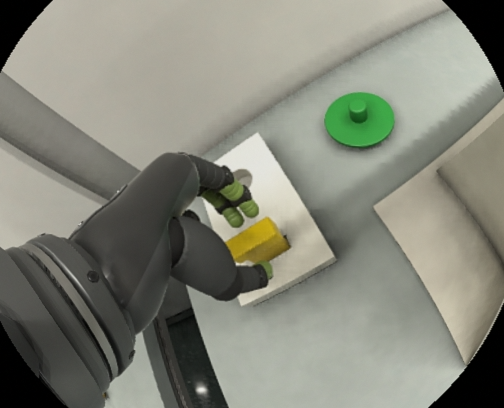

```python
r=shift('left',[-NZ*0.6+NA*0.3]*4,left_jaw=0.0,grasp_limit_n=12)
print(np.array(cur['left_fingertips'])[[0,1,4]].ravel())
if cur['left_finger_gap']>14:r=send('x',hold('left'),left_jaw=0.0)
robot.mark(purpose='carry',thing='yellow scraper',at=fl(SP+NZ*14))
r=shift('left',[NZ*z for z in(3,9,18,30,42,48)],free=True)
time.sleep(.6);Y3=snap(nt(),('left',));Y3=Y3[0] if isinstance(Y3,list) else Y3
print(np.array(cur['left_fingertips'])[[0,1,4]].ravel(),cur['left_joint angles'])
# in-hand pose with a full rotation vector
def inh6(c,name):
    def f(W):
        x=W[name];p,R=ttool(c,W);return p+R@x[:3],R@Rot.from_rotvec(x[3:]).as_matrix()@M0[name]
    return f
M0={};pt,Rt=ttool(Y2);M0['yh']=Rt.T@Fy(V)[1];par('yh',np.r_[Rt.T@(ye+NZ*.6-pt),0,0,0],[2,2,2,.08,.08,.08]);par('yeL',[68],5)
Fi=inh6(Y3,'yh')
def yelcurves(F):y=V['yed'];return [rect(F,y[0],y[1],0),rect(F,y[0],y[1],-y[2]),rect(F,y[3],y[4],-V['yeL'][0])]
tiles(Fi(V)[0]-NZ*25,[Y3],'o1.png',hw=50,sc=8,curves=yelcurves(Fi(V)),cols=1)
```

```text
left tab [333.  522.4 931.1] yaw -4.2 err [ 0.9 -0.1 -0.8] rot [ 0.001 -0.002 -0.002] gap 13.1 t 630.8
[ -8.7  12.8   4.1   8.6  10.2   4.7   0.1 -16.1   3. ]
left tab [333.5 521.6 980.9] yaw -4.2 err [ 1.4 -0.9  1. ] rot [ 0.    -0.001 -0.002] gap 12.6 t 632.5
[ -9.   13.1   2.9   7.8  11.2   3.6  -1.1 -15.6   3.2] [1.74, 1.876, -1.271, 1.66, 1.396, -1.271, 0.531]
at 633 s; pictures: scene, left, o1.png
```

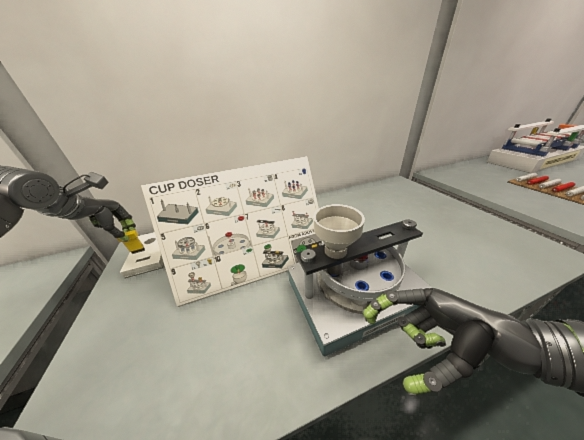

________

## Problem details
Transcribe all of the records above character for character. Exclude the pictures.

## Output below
```python
r=shift('left',[-NZ*0.6+NA*0.3]*4,left_jaw=0.0,grasp_limit_n=12)
print(np.array(cur['left_fingertips'])[[0,1,4]].ravel())
if cur['left_finger_gap']>14:r=send('x',hold('left'),left_jaw=0.0)
robot.mark(purpose='carry',thing='yellow scraper',at=fl(SP+NZ*14))
r=shift('left',[NZ*z for z in(3,9,18,30,42,48)],free=True)
time.sleep(.6);Y3=snap(nt(),('left',));Y3=Y3[0] if isinstance(Y3,list) else Y3
print(np.array(cur['left_fingertips'])[[0,1,4]].ravel(),cur['left_joint angles'])
# in-hand pose with a full rotation vector
def inh6(c,name):
    def f(W):
        x=W[name];p,R=ttool(c,W);return p+R@x[:3],R@Rot.from_rotvec(x[3:]).as_matrix()@M0[name]
    return f
M0={};pt,Rt=ttool(Y2);M0['yh']=Rt.T@Fy(V)[1];par('yh',np.r_[Rt.T@(ye+NZ*.6-pt),0,0,0],[2,2,2,.08,.08,.08]);par('yeL',[68],5)
Fi=inh6(Y3,'yh')
def yelcurves(F):y=V['yed'];return [rect(F,y[0],y[1],0),rect(F,y[0],y[1],-y[2]),rect(F,y[3],y[4],-V['yeL'][0])]
tiles(Fi(V)[0]-NZ*25,[Y3],'o1.png',hw=50,sc=8,curves=yelcurves(Fi(V)),cols=1)
```

```text
left tab [333.  522.4 931.1] yaw -4.2 err [ 0.9 -0.1 -0.8] rot [ 0.001 -0.002 -0.002] gap 13.1 t 630.8
[ -8.7  12.8   4.1   8.6  10.2   4.7   0.1 -16.1   3. ]
left tab [333.5 521.6 980.9] yaw -4.2 err [ 1.4 -0.9  1. ] rot [ 0.    -0.001 -0.002] gap 12.6 t 632.5
[ -9.   13.1   2.9   7.8  11.2   3.6  -1.1 -15.6   3.2] [1.74, 1.876, -1.271, 1.66, 1.396, -1.271, 0.531]
at 633 s; pictures: scene, left, o1.png
```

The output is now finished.